2018年6月頃から2019年8月頃にかけて日向灘北部・豊後水道でSSEが発生している。豊後水道SSEと同時期に四国中部でSSEが発生し、2020年7月まで継続している。紀伊水道のSSEは、2019年4月頃から発生し、2020年初めころに終息している。志摩半島SSEは2019年初めころから発生し、2020年4月ころに終息している。2019年の一時期には、日向灘北部・豊後水道、四国中部、紀伊水道、志摩半島で長期的SSEが同時に発生していたことがわかった。
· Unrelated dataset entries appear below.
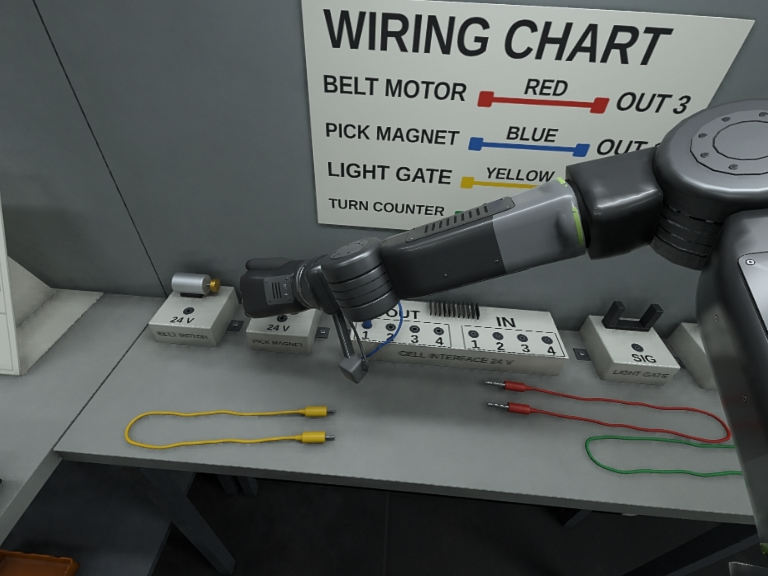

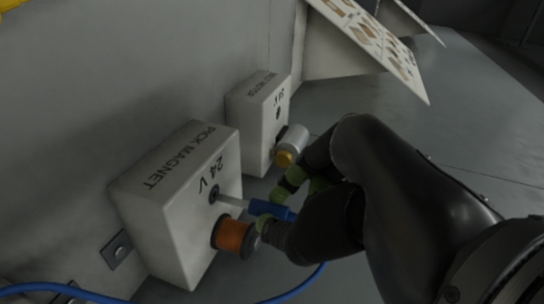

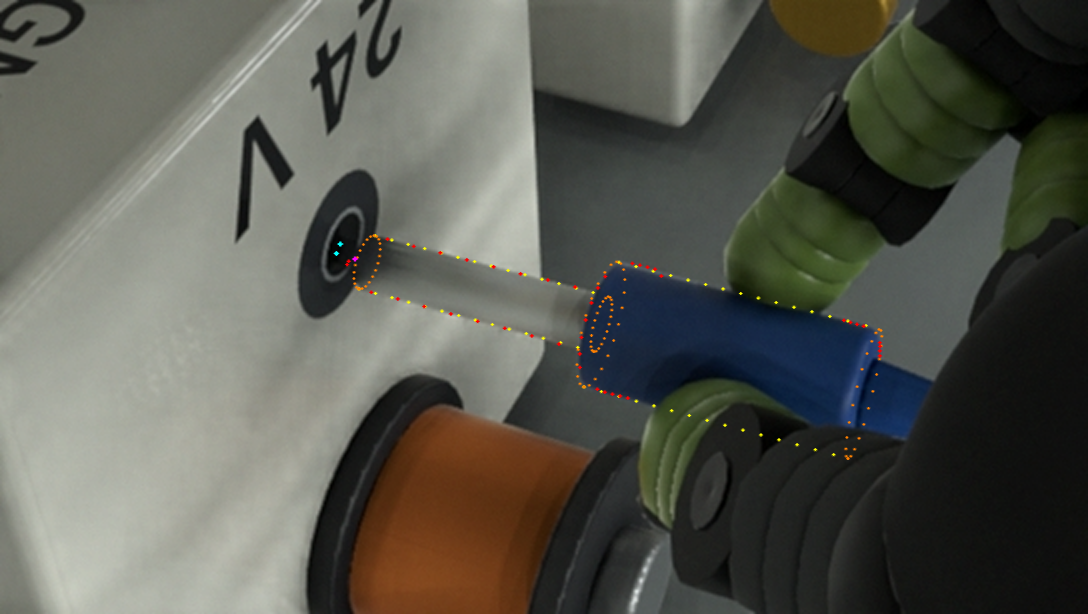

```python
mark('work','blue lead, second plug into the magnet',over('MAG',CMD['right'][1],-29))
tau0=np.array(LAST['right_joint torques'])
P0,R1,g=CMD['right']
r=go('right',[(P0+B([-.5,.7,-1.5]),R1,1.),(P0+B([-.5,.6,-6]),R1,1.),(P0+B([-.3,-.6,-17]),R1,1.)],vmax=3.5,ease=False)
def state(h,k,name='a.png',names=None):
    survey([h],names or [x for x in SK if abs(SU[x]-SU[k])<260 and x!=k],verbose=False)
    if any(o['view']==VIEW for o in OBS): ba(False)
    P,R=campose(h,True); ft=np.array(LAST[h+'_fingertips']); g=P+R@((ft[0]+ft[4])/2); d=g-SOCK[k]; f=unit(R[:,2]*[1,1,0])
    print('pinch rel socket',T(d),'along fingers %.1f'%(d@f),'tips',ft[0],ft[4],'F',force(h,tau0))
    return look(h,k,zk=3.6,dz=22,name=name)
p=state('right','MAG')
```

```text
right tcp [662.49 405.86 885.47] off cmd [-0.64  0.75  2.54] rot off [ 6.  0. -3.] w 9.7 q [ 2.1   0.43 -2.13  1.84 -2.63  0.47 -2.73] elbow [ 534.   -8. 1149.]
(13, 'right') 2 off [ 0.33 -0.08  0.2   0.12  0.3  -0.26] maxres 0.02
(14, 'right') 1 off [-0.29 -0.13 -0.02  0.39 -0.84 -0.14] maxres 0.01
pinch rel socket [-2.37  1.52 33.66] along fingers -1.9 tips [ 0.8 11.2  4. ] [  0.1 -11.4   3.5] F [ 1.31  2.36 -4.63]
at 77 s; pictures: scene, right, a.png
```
豊後水道SSEはMw6.9、四国中部SSEはMw6.1、紀伊水道SSEはMw6.1、志摩半島SSEはMw6.2程度と推定された。豊後水道SSEはおおよそ5-6年周期と調和的で、四国中部は、1977-1980年に発生し、2013年に発生しているが、その繰り返し間隔はあまり周期的でないように見える。紀伊水道SSEも発生間隔は周期的に見えない。志摩半島SSEは繰り返し間隔はわかっておらず、2017-18年に発生していたものが2018年に収まって2019年に発生しており、一連のSSEなのか、別々のSSEなのかはっきりしない。